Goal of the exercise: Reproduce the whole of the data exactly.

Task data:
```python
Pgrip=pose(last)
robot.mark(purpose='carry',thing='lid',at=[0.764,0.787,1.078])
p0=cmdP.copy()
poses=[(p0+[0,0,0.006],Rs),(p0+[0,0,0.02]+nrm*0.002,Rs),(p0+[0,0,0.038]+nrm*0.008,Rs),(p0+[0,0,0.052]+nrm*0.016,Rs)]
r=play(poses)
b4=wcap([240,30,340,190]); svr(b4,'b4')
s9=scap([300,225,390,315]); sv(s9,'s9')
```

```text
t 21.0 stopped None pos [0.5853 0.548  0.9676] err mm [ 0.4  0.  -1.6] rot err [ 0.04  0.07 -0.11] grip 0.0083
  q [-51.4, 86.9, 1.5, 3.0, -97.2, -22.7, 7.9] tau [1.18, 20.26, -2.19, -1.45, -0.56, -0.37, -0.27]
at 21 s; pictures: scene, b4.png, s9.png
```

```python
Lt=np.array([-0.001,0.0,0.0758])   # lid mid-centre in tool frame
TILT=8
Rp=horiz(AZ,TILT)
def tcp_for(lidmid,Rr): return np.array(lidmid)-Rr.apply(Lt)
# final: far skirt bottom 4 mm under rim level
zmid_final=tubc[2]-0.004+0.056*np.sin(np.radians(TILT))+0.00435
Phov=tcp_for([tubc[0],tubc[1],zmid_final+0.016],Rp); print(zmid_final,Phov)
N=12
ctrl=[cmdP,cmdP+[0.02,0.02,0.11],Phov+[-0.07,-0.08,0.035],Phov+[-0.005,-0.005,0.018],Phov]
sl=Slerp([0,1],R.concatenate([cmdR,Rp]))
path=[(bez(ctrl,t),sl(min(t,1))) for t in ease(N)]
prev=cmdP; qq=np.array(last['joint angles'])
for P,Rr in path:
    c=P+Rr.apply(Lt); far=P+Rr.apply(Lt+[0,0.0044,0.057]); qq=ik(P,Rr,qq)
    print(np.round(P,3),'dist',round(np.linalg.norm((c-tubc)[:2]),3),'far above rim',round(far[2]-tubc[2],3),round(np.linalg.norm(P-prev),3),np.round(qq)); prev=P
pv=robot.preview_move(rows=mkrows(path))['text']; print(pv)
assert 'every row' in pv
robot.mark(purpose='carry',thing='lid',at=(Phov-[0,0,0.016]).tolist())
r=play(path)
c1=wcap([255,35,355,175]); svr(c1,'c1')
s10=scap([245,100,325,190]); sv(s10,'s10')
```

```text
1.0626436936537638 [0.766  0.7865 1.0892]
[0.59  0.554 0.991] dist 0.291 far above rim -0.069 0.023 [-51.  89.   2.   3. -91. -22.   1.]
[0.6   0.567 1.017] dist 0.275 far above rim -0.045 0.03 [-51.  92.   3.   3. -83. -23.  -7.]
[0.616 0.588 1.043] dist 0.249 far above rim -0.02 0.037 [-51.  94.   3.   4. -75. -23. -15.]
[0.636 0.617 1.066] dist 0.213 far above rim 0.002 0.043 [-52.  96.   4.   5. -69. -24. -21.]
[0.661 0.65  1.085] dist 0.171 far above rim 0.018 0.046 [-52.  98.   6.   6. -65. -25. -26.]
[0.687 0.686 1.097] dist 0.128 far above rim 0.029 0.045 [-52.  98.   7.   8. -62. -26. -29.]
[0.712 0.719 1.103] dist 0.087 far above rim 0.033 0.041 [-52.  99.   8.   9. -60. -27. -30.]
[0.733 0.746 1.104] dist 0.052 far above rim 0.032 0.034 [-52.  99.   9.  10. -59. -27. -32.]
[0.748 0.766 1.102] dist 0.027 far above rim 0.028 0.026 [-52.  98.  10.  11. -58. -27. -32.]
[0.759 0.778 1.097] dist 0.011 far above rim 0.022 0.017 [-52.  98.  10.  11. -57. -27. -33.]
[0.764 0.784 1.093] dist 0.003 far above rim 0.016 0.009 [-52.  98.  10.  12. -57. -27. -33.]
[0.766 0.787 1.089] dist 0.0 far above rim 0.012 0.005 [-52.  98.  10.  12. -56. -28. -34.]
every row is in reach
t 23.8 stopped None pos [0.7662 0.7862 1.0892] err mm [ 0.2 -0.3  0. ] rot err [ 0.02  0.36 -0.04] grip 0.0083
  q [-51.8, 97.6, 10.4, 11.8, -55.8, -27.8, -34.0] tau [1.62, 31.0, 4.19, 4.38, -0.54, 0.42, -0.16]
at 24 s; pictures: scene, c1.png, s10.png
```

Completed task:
```python
Pgrip=pose(last)
robot.mark(purpose='carry',thing='lid',at=[0.764,0.787,1.078])
p0=cmdP.copy()
poses=[(p0+[0,0,0.006],Rs),(p0+[0,0,0.02]+nrm*0.002,Rs),(p0+[0,0,0.038]+nrm*0.008,Rs),(p0+[0,0,0.052]+nrm*0.016,Rs)]
r=play(poses)
b4=wcap([240,30,340,190]); svr(b4,'b4')
s9=scap([300,225,390,315]); sv(s9,'s9')
```

```text
t 21.0 stopped None pos [0.5853 0.548  0.9676] err mm [ 0.4  0.  -1.6] rot err [ 0.04  0.07 -0.11] grip 0.0083
  q [-51.4, 86.9, 1.5, 3.0, -97.2, -22.7, 7.9] tau [1.18, 20.26, -2.19, -1.45, -0.56, -0.37, -0.27]
at 21 s; pictures: scene, b4.png, s9.png
```

```python
Lt=np.array([-0.001,0.0,0.0758])   # lid mid-centre in tool frame
TILT=8
Rp=horiz(AZ,TILT)
def tcp_for(lidmid,Rr): return np.array(lidmid)-Rr.apply(Lt)
# final: far skirt bottom 4 mm under rim level
zmid_final=tubc[2]-0.004+0.056*np.sin(np.radians(TILT))+0.00435
Phov=tcp_for([tubc[0],tubc[1],zmid_final+0.016],Rp); print(zmid_final,Phov)
N=12
ctrl=[cmdP,cmdP+[0.02,0.02,0.11],Phov+[-0.07,-0.08,0.035],Phov+[-0.005,-0.005,0.018],Phov]
sl=Slerp([0,1],R.concatenate([cmdR,Rp]))
path=[(bez(ctrl,t),sl(min(t,1))) for t in ease(N)]
prev=cmdP; qq=np.array(last['joint angles'])
for P,Rr in path:
    c=P+Rr.apply(Lt); far=P+Rr.apply(Lt+[0,0.0044,0.057]); qq=ik(P,Rr,qq)
    print(np.round(P,3),'dist',round(np.linalg.norm((c-tubc)[:2]),3),'far above rim',round(far[2]-tubc[2],3),round(np.linalg.norm(P-prev),3),np.round(qq)); prev=P
pv=robot.preview_move(rows=mkrows(path))['text']; print(pv)
assert 'every row' in pv
robot.mark(purpose='carry',thing='lid',at=(Phov-[0,0,0.016]).tolist())
r=play(path)
c1=wcap([255,35,355,175]); svr(c1,'c1')
s10=scap([245,100,325,190]); sv(s10,'s10')
```

```text
1.0626436936537638 [0.766  0.7865 1.0892]
[0.59  0.554 0.991] dist 0.291 far above rim -0.069 0.023 [-51.  89.   2.   3. -91. -22.   1.]
[0.6   0.567 1.017] dist 0.275 far above rim -0.045 0.03 [-51.  92.   3.   3. -83. -23.  -7.]
[0.616 0.588 1.043] dist 0.249 far above rim -0.02 0.037 [-51.  94.   3.   4. -75. -23. -15.]
[0.636 0.617 1.066] dist 0.213 far above rim 0.002 0.043 [-52.  96.   4.   5. -69. -24. -21.]
[0.661 0.65  1.085] dist 0.171 far above rim 0.018 0.046 [-52.  98.   6.   6. -65. -25. -26.]
[0.687 0.686 1.097] dist 0.128 far above rim 0.029 0.045 [-52.  98.   7.   8. -62. -26. -29.]
[0.712 0.719 1.103] dist 0.087 far above rim 0.033 0.041 [-52.  99.   8.   9. -60. -27. -30.]
[0.733 0.746 1.104] dist 0.052 far above rim 0.032 0.034 [-52.  99.   9.  10. -59. -27. -32.]
[0.748 0.766 1.102] dist 0.027 far above rim 0.028 0.026 [-52.  98.  10.  11. -58. -27. -32.]
[0.759 0.778 1.097] dist 0.011 far above rim 0.022 0.017 [-52.  98.  10.  11. -57. -27. -33.]
[0.764 0.784 1.093] dist 0.003 far above rim 0.016 0.009 [-52.  98.  10.  12. -57. -27. -33.]
[0.766 0.787 1.089] dist 0.0 far above rim 0.012 0.005 [-52.  98.  10.  12. -56. -28. -34.]
every row is in reach
t 23.8 stopped None pos [0.7662 0.7862 1.0892] err mm [ 0.2 -0.3  0. ] rot err [ 0.02  0.36 -0.04] grip 0.0083
  q [-51.8, 97.6, 10.4, 11.8, -55.8, -27.8, -34.0] tau [1.62, 31.0, 4.19, 4.38, -0.54, 0.42, -0.16]
at 24 s; pictures: scene, c1.png, s10.png
```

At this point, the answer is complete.